My comment about “Boundless” was meant partially tongue in cheek. However, since we’re discussing it now…
Obviously, a significant degree of flexibility is needed when following iambic patterns. Trying to force, “It is the east, and Juliet is the sun,” into the strictly metered rhythm sounds silly. Yet deviations like these, especially involving one-syllable words, do not break up the flow of the lines. However, some changes of meter are much more stark. I find it hard to quantify this, but I just can’t read it as anything other than, as Rodger C says, an inverted foot.

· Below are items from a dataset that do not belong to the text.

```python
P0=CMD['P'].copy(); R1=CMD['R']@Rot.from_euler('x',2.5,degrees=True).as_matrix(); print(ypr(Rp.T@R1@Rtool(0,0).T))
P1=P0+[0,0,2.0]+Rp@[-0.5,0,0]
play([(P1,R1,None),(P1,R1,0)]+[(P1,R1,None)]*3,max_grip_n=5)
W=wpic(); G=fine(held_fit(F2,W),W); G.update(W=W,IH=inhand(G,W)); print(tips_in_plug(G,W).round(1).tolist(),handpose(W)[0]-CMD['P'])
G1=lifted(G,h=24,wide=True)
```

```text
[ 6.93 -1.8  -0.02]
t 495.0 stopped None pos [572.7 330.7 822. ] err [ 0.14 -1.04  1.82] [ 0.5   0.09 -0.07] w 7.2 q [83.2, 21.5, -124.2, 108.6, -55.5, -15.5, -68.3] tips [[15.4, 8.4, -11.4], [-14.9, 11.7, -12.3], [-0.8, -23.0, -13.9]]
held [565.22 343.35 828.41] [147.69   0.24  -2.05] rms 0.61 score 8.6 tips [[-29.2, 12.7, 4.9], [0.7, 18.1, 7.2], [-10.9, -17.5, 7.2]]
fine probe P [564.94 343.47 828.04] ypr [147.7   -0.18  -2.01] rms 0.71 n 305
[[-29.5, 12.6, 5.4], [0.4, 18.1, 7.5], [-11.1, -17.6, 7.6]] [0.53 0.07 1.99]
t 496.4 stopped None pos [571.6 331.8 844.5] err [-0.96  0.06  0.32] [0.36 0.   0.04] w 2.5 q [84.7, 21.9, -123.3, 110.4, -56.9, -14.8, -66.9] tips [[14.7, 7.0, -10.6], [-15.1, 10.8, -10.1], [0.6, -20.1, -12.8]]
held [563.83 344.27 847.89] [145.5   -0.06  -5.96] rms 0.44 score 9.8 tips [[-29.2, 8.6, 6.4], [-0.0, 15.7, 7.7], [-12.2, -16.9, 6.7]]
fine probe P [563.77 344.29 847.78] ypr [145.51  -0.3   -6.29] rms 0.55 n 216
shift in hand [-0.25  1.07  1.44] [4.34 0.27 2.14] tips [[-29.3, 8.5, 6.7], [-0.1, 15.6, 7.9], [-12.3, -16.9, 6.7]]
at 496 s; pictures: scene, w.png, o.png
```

The question then is whether this works, poetically. I don’t think Shelley’s “boundless” is especially bad, but the disruption, especially coming at the beginning of a sentence, is very severe, and I don’t feel it adds much the poem. There are other examples where breaking up the expected stress pattern is more successful, in my view. Near the end of Thanatopsis, William Cullen Bryant shifts the stresses of the lines several times, cleverly calling attention to the poem’s final advice about how to face death.
Sorry, I didn’t mean “at the beginning of a sentence,” but rather “immediately after a comma.”
That comma is there precisely to mark the caesura, which as I say is a standard place for an inversion, being a sort of lesser line beginning.